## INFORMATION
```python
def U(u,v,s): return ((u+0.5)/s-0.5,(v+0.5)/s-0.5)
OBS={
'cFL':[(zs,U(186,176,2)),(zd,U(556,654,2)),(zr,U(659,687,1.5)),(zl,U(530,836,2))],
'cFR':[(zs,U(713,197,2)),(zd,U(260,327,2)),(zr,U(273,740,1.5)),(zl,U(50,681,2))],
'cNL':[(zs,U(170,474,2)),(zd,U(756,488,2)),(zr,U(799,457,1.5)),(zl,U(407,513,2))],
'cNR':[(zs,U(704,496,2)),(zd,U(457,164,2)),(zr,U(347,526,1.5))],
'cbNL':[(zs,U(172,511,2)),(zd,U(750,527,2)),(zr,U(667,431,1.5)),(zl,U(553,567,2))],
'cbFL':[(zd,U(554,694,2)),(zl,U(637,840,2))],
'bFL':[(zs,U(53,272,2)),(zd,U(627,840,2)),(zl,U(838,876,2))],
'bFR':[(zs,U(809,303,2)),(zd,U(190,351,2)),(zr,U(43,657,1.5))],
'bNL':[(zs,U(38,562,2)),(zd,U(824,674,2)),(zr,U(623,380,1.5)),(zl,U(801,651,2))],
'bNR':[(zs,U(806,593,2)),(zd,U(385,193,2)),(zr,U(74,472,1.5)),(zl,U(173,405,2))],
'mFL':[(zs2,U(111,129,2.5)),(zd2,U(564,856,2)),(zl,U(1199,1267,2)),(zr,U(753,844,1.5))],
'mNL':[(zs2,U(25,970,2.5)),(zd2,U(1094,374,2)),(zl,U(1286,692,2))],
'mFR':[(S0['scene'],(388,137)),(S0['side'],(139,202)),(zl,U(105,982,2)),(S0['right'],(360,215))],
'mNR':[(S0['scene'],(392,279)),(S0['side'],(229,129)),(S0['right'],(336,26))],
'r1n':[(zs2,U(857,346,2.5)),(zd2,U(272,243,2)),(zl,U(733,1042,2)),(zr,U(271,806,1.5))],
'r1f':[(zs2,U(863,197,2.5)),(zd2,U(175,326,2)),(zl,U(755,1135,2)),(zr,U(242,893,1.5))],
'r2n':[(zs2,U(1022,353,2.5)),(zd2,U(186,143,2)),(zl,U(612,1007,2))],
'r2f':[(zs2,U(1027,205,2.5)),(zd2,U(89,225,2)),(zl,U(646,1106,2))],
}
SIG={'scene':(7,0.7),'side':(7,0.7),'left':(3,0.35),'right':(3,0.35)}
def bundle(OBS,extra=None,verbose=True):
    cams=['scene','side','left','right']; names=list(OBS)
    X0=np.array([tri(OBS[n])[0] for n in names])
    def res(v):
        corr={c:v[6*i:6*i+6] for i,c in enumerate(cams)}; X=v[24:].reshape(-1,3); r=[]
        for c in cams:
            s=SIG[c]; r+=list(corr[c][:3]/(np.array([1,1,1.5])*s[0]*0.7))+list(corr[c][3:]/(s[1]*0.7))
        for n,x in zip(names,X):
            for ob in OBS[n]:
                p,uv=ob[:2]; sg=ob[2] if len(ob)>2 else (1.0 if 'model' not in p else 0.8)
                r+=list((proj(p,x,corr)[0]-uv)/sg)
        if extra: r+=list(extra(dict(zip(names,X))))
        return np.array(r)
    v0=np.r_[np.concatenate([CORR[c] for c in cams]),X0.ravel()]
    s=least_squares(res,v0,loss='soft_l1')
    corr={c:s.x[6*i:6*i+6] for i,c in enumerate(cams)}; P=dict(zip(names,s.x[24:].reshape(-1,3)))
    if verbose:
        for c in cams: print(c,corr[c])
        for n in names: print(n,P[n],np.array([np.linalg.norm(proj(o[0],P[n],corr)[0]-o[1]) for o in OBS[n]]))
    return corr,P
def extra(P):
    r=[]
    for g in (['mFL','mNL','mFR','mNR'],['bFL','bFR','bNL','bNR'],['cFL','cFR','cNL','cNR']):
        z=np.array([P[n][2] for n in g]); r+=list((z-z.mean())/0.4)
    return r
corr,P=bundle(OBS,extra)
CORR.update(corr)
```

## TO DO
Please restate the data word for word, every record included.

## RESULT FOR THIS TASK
```python
def U(u,v,s): return ((u+0.5)/s-0.5,(v+0.5)/s-0.5)
OBS={
'cFL':[(zs,U(186,176,2)),(zd,U(556,654,2)),(zr,U(659,687,1.5)),(zl,U(530,836,2))],
'cFR':[(zs,U(713,197,2)),(zd,U(260,327,2)),(zr,U(273,740,1.5)),(zl,U(50,681,2))],
'cNL':[(zs,U(170,474,2)),(zd,U(756,488,2)),(zr,U(799,457,1.5)),(zl,U(407,513,2))],
'cNR':[(zs,U(704,496,2)),(zd,U(457,164,2)),(zr,U(347,526,1.5))],
'cbNL':[(zs,U(172,511,2)),(zd,U(750,527,2)),(zr,U(667,431,1.5)),(zl,U(553,567,2))],
'cbFL':[(zd,U(554,694,2)),(zl,U(637,840,2))],
'bFL':[(zs,U(53,272,2)),(zd,U(627,840,2)),(zl,U(838,876,2))],
'bFR':[(zs,U(809,303,2)),(zd,U(190,351,2)),(zr,U(43,657,1.5))],
'bNL':[(zs,U(38,562,2)),(zd,U(824,674,2)),(zr,U(623,380,1.5)),(zl,U(801,651,2))],
'bNR':[(zs,U(806,593,2)),(zd,U(385,193,2)),(zr,U(74,472,1.5)),(zl,U(173,405,2))],
'mFL':[(zs2,U(111,129,2.5)),(zd2,U(564,856,2)),(zl,U(1199,1267,2)),(zr,U(753,844,1.5))],
'mNL':[(zs2,U(25,970,2.5)),(zd2,U(1094,374,2)),(zl,U(1286,692,2))],
'mFR':[(S0['scene'],(388,137)),(S0['side'],(139,202)),(zl,U(105,982,2)),(S0['right'],(360,215))],
'mNR':[(S0['scene'],(392,279)),(S0['side'],(229,129)),(S0['right'],(336,26))],
'r1n':[(zs2,U(857,346,2.5)),(zd2,U(272,243,2)),(zl,U(733,1042,2)),(zr,U(271,806,1.5))],
'r1f':[(zs2,U(863,197,2.5)),(zd2,U(175,326,2)),(zl,U(755,1135,2)),(zr,U(242,893,1.5))],
'r2n':[(zs2,U(1022,353,2.5)),(zd2,U(186,143,2)),(zl,U(612,1007,2))],
'r2f':[(zs2,U(1027,205,2.5)),(zd2,U(89,225,2)),(zl,U(646,1106,2))],
}
SIG={'scene':(7,0.7),'side':(7,0.7),'left':(3,0.35),'right':(3,0.35)}
def bundle(OBS,extra=None,verbose=True):
    cams=['scene','side','left','right']; names=list(OBS)
    X0=np.array([tri(OBS[n])[0] for n in names])
    def res(v):
        corr={c:v[6*i:6*i+6] for i,c in enumerate(cams)}; X=v[24:].reshape(-1,3); r=[]
        for c in cams:
            s=SIG[c]; r+=list(corr[c][:3]/(np.array([1,1,1.5])*s[0]*0.7))+list(corr[c][3:]/(s[1]*0.7))
        for n,x in zip(names,X):
            for ob in OBS[n]:
                p,uv=ob[:2]; sg=ob[2] if len(ob)>2 else (1.0 if 'model' not in p else 0.8)
                r+=list((proj(p,x,corr)[0]-uv)/sg)
        if extra: r+=list(extra(dict(zip(names,X))))
        return np.array(r)
    v0=np.r_[np.concatenate([CORR[c] for c in cams]),X0.ravel()]
    s=least_squares(res,v0,loss='soft_l1')
    corr={c:s.x[6*i:6*i+6] for i,c in enumerate(cams)}; P=dict(zip(names,s.x[24:].reshape(-1,3)))
    if verbose:
        for c in cams: print(c,corr[c])
        for n in names: print(n,P[n],np.array([np.linalg.norm(proj(o[0],P[n],corr)[0]-o[1]) for o in OBS[n]]))
    return corr,P
def extra(P):
    r=[]
    for g in (['mFL','mNL','mFR','mNR'],['bFL','bFR','bNL','bNR'],['cFL','cFR','cNL','cNR']):
        z=np.array([P[n][2] for n in g]); r+=list((z-z.mean())/0.4)
    return r
corr,P=bundle(OBS,extra)
CORR.update(corr)
```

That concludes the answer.